Wilsher v Essex AHA [1988] AC 1974
A premature baby was place in a special care unit. The catheter used to monitor the oxygen levels in the baby’s blood was mistakenly inserted into a vein instead of an artery leading to the baby being given excess oxygen. The baby developed retrolental fibroplasia which led to it going blind. The plaintiff claimed damages for negligent medical treatment. At first instance the judge held that the AHA were liable, since they had failed to prove that the plaintiff’s condition had not been caused by the negligence of their employees. The Court of Appeal (by a majority) dismissed the AHA’s appeal.

On appeal to the House of Lords, however, the decision was reversed. There were a number of different factors (6 or 7, I think) that could have caused the retrolental fibroplasia, excess oxygen being just one of them. The defendants’ failure to take a necessary precaution to prevent excess oxygen causing the condition provided no evidence and raised no presumption that it was excess oxygen rather than one of the other factors which caused or contributed to the plaintiff’s condition. The onus of proving causation rested on the plaintiff.

Gregg v Scott [2005] UKHL 2
The claimant’s doctor failed to diagnose that a lump under his arm was lymphoma, leading to a nine-month delay in treatment beginning, by which point the tumour had spread to his chest as well. In proceedings brought against the doctor, it was found that he had been negligent. In considering causation, statistical evidence showed that if the lymphoma had been treated straight away the claimant would have had a 42% chance of a cure, and that the delay in treatment had reduced this to a 25% chance of a cure. At first instance it was held that the claimant had not been deprived of the prospect of a cure because he would have been unlikely to survive for more than ten years even if he had been treated immediately. The Court of Appeal dismissed the claimants appeal.

On appeal to the House of Lords, it was held (3-2) that damages were not recoverable for a reduction in the prospect of a favourable outcome and there was no justification for the introduction of such a liability. In the instant case it could not be established that delay in diagnosis had caused a reduction in the claimant’s expectation of life and the appeal would therefore be dismissed. No liability for “loss of a chance”, essentially.

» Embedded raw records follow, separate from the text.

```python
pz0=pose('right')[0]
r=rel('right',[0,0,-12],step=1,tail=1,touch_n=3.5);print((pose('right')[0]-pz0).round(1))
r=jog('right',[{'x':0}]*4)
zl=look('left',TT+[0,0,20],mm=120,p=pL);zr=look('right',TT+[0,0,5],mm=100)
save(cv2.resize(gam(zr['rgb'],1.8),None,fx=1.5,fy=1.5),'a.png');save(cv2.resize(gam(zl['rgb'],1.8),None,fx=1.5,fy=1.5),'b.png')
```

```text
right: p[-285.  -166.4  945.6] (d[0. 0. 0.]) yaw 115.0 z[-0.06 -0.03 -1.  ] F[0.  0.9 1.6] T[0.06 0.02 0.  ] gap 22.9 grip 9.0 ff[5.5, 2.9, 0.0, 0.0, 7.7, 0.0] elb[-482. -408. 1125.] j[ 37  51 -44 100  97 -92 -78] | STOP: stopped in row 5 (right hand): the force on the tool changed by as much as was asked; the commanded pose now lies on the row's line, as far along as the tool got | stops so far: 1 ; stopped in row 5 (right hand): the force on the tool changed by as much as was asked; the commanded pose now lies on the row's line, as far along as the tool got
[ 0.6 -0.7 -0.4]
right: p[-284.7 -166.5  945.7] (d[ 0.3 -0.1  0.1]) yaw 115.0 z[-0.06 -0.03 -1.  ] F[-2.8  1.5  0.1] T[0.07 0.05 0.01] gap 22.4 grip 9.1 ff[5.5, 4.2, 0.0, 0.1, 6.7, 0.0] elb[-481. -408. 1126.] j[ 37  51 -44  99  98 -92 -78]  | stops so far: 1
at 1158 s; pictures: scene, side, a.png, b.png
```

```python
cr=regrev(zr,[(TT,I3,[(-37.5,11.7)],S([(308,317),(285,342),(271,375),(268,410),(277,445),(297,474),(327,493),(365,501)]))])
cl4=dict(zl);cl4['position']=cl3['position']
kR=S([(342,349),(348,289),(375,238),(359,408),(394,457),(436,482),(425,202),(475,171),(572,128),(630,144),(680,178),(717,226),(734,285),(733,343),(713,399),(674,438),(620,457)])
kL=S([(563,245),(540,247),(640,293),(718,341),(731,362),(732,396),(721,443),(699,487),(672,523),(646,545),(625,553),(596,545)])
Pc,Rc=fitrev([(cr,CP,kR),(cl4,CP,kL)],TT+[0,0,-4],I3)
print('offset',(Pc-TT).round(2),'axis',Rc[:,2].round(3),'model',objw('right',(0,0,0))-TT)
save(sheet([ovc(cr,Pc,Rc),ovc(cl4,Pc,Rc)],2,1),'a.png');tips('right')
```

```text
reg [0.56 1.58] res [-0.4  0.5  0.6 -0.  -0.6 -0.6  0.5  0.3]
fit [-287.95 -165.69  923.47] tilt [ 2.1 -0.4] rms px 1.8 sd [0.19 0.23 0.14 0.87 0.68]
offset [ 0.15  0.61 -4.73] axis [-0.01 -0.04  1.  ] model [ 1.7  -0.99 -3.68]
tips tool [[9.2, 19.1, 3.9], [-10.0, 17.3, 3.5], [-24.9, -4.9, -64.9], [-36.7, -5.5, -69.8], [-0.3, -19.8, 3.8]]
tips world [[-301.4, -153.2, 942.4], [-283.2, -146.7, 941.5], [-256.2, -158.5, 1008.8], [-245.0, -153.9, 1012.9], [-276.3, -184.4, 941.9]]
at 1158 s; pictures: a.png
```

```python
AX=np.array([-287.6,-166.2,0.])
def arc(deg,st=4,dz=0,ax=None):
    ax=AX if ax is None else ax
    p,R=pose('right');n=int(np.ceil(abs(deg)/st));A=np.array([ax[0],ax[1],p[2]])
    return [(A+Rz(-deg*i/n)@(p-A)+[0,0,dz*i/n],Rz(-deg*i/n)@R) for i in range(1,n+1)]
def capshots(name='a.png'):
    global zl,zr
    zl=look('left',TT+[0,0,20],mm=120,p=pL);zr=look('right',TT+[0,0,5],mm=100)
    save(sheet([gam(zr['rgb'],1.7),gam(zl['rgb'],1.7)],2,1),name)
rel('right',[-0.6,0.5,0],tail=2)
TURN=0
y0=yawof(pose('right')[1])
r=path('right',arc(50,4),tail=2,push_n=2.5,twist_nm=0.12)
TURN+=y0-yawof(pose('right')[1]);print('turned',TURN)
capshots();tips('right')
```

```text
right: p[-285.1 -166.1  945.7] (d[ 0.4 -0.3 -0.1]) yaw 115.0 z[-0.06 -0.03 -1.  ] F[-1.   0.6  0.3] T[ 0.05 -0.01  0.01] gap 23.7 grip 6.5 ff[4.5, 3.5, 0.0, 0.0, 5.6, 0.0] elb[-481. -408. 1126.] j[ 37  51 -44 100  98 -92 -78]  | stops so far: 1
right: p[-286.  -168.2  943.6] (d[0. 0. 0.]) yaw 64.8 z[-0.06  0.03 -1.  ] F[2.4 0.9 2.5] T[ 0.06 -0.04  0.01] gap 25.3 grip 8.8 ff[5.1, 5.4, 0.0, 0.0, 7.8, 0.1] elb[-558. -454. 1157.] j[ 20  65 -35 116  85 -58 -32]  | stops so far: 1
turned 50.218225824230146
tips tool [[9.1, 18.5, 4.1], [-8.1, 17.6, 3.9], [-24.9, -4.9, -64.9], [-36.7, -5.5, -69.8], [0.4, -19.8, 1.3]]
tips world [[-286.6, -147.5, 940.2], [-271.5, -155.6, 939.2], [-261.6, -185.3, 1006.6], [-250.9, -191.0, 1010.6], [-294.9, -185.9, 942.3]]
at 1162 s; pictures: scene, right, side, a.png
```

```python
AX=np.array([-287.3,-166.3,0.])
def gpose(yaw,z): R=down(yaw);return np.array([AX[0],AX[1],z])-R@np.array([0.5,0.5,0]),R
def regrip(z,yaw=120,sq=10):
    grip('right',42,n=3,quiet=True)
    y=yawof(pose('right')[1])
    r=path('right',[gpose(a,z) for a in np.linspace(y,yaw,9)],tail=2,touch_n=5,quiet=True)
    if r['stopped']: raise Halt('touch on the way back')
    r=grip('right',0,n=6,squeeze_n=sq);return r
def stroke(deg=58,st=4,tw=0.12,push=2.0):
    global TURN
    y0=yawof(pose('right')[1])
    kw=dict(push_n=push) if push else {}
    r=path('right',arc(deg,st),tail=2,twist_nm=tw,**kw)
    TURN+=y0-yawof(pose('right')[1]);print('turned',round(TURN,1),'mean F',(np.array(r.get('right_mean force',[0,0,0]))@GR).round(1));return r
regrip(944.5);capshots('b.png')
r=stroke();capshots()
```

Cook v. Lewis, [1952] 1 D.L.R. 1 was a decision of the Supreme Court of Canada. As Billdo notes, similar to Sommers v. Tice, but the evidence was that both hunters fired shots in the direction of the plaintiff. The jury held that they were satisfied that one of those shots hit the plaintiff, but could not say which defendent fired the shot, and therefore found neither one liable.

The Supreme Court set it aside and ordered a re-trial, on two grounds. First, plaintiff had pleaded the matter in both trespass and in negligence. Under the rules for trespass, once direct application of force is shown, the onus switches to the defendant to disprove intention. The trial judge had not properly instructed the jury on this point.

Second, on the negligence issue, once the jury found that both had shot negligently towards the plaintiff, both should have been found liable.

http://www.pediatriccardiacinquest.mb.ca/ch01/thelaw.html

Here is the Gregg v. Scott case: http://www.publications.parliament.uk/pa/ld200405/ldjudgmt/jd050127/greg-1.htm

Summers: http://online.ceb.com/CalCases/C2/33C2d80.htm

This case discusses a few of the cases that you mentioned: http://www.lexum.umontreal.ca/csc-scc/en/pub/1990/vol2/html/1990scr2_0311.html

Cheers m’dears!

Was panicking slightly, as obviously I knew this stuff 2 years ago (hence abbreviated notes) but can’t remember it now…makes me worry what other stuff I’ve forgotten!